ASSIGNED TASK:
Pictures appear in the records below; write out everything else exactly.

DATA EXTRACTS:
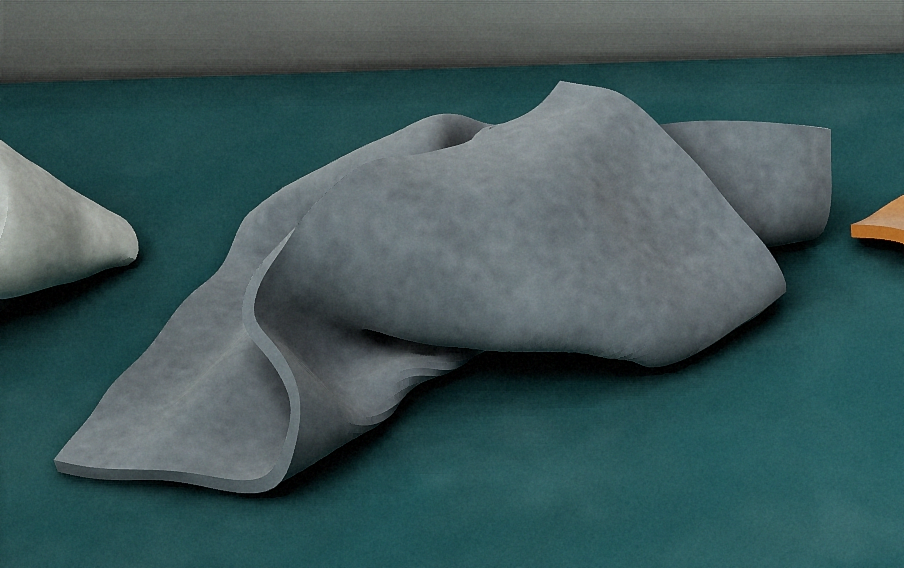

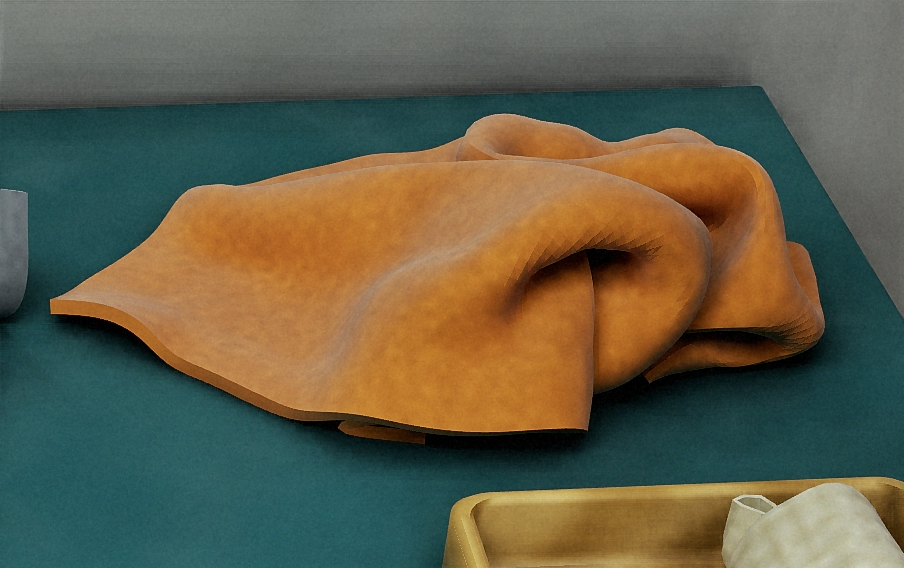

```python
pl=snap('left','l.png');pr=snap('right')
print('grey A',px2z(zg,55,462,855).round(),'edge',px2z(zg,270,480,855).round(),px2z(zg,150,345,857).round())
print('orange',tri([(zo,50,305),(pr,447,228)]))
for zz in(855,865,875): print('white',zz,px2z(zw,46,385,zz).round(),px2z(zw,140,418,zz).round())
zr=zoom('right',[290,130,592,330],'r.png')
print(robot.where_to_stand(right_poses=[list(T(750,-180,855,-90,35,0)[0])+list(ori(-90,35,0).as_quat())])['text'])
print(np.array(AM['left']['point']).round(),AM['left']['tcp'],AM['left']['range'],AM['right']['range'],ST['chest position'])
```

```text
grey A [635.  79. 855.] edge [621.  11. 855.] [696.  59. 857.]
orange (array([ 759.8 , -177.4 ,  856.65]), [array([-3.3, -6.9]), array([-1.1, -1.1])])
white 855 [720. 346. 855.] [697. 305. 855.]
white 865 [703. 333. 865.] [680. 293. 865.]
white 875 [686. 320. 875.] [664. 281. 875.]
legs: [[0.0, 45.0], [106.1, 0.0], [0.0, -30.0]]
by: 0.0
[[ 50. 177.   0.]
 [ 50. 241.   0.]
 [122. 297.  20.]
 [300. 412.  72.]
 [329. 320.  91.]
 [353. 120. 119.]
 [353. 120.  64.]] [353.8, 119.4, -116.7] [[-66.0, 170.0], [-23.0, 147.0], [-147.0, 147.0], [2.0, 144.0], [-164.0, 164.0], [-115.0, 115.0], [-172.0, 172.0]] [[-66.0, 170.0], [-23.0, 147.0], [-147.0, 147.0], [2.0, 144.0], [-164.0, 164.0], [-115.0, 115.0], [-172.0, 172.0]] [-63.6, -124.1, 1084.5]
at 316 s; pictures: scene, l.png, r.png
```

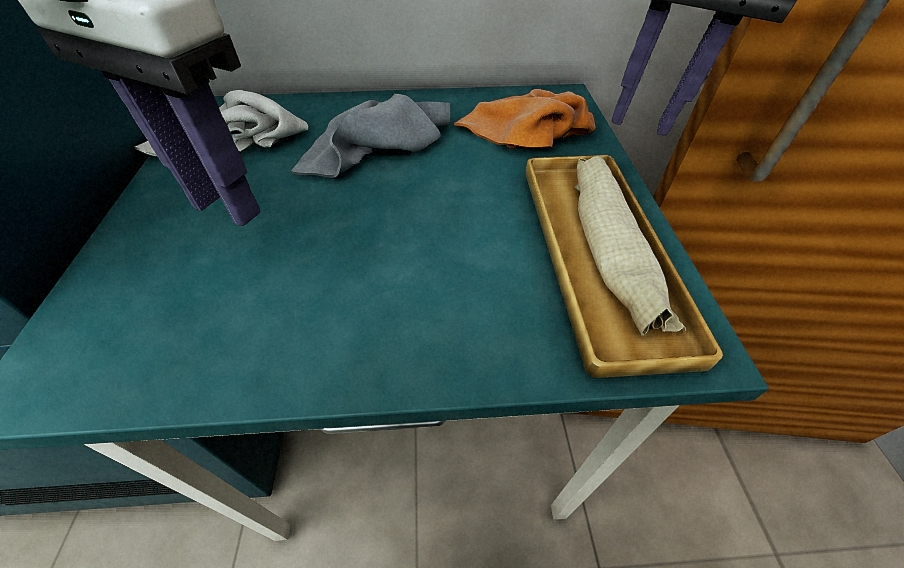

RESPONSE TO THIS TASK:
```python
pl=snap('left','l.png');pr=snap('right')
print('grey A',px2z(zg,55,462,855).round(),'edge',px2z(zg,270,480,855).round(),px2z(zg,150,345,857).round())
print('orange',tri([(zo,50,305),(pr,447,228)]))
for zz in(855,865,875): print('white',zz,px2z(zw,46,385,zz).round(),px2z(zw,140,418,zz).round())
zr=zoom('right',[290,130,592,330],'r.png')
print(robot.where_to_stand(right_poses=[list(T(750,-180,855,-90,35,0)[0])+list(ori(-90,35,0).as_quat())])['text'])
print(np.array(AM['left']['point']).round(),AM['left']['tcp'],AM['left']['range'],AM['right']['range'],ST['chest position'])
```

```text
grey A [635.  79. 855.] edge [621.  11. 855.] [696.  59. 857.]
orange (array([ 759.8 , -177.4 ,  856.65]), [array([-3.3, -6.9]), array([-1.1, -1.1])])
white 855 [720. 346. 855.] [697. 305. 855.]
white 865 [703. 333. 865.] [680. 293. 865.]
white 875 [686. 320. 875.] [664. 281. 875.]
legs: [[0.0, 45.0], [106.1, 0.0], [0.0, -30.0]]
by: 0.0
[[ 50. 177.   0.]
 [ 50. 241.   0.]
 [122. 297.  20.]
 [300. 412.  72.]
 [329. 320.  91.]
 [353. 120. 119.]
 [353. 120.  64.]] [353.8, 119.4, -116.7] [[-66.0, 170.0], [-23.0, 147.0], [-147.0, 147.0], [2.0, 144.0], [-164.0, 164.0], [-115.0, 115.0], [-172.0, 172.0]] [[-66.0, 170.0], [-23.0, 147.0], [-147.0, 147.0], [2.0, 144.0], [-164.0, 164.0], [-115.0, 115.0], [-172.0, 172.0]] [-63.6, -124.1, 1084.5]
at 316 s; pictures: scene, l.png, r.png
```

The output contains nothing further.